Repartitioned Brillouin-Wigner perturbation theory with a size-consistent second-order correlation energy

Abstract

Second-order Møller-Plesset perturbation theory (MP2) often breaks down catastrophically in small-gap systems, leaving much to be desired in its performance for myriad chemical applications such as noncovalent interactions, thermochemistry, and dative bonding in transition metal complexes. This divergence problem has reignited interest in Brillouin-Wigner perturbation theory (BWPT), which is regular at all orders but lacks size consistency and extensivity, severely limiting its application to chemistry.
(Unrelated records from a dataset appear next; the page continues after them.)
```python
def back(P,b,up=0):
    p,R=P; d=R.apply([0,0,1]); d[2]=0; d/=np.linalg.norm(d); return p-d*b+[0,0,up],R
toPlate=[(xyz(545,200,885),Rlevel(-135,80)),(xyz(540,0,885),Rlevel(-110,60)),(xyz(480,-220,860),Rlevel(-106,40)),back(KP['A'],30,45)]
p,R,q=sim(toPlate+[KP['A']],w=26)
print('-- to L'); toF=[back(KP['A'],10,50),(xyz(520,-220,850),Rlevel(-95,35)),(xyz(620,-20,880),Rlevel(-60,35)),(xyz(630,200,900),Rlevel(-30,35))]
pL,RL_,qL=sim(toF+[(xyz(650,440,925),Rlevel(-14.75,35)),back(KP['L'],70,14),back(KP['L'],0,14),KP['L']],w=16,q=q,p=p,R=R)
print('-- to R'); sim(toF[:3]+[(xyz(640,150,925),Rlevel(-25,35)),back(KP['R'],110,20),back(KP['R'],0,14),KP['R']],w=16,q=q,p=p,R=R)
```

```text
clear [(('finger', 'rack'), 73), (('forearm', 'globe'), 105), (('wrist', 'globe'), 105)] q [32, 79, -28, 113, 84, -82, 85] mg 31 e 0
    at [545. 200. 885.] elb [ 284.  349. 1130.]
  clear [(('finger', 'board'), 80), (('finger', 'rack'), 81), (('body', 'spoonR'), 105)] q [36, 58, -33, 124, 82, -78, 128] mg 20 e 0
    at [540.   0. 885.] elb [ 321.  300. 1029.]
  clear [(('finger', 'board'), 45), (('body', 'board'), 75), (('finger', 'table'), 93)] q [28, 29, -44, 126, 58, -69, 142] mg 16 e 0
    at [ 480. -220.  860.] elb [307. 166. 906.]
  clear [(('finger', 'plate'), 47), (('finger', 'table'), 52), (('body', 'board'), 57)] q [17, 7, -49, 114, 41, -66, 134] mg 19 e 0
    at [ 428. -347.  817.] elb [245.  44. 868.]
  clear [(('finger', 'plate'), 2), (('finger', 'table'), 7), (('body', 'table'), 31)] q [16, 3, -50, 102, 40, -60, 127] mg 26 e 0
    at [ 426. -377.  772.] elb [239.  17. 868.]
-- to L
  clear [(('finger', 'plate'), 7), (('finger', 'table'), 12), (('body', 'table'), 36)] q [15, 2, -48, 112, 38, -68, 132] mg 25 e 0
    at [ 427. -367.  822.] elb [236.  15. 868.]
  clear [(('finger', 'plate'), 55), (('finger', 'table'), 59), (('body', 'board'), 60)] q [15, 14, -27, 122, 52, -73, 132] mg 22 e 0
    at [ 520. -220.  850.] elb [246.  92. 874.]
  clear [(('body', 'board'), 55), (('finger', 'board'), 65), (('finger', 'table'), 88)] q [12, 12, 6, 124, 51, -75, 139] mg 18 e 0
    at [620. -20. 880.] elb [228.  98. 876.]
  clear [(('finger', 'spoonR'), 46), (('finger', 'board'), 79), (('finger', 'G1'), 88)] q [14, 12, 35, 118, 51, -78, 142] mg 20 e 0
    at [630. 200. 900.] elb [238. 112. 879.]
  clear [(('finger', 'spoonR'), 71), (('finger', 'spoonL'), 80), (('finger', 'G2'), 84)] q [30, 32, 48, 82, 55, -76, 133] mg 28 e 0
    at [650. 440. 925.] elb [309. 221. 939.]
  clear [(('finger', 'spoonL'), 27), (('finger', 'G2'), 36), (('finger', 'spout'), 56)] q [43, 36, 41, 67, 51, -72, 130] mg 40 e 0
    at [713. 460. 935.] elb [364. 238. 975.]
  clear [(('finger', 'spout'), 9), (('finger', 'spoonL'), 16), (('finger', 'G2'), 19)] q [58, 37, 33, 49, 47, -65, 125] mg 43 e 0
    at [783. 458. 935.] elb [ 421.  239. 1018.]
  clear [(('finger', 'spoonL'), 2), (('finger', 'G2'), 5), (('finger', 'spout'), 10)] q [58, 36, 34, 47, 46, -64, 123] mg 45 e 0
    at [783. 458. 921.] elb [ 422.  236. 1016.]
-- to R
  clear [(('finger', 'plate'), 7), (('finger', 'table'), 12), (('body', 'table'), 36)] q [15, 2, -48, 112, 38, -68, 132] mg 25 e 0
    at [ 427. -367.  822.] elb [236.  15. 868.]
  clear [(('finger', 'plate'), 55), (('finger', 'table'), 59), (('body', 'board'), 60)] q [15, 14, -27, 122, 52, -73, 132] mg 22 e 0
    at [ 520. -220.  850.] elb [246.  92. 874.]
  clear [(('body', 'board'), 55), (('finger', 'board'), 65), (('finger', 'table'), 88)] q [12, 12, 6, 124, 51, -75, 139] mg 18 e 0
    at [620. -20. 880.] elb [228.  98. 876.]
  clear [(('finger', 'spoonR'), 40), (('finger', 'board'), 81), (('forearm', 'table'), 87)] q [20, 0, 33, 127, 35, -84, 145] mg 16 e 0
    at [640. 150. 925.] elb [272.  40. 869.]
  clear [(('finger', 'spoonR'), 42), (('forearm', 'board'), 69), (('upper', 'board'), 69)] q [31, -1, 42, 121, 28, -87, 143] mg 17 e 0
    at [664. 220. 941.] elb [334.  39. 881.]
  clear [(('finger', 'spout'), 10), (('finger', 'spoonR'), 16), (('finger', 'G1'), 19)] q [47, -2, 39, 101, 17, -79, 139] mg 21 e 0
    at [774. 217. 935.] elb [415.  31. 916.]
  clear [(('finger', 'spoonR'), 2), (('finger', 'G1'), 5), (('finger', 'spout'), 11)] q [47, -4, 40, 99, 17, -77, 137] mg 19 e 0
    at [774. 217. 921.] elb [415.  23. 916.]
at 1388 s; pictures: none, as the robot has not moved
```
In this work, we propose an alternative partitioning of the Hamiltonian that leads to a regular BWPT perturbation series that, through the second order, is size-extensive, size-consistent (provided its Hartree–Fock reference is also), and orbital invariant. Our second-order size-consistent Brillouin-Wigner (BW-s2) approach can describe the exact dissociation limit of H2 in a minimal basis set, regardless of the spin polarization of the reference orbitals. More broadly, we find that BW-s2 offers improvements relative to MP2 for covalent bond breaking, noncovalent interaction energies, and metal/organic reaction energies, although rivaling coupled-cluster with single and double substitutions for thermochemical properties.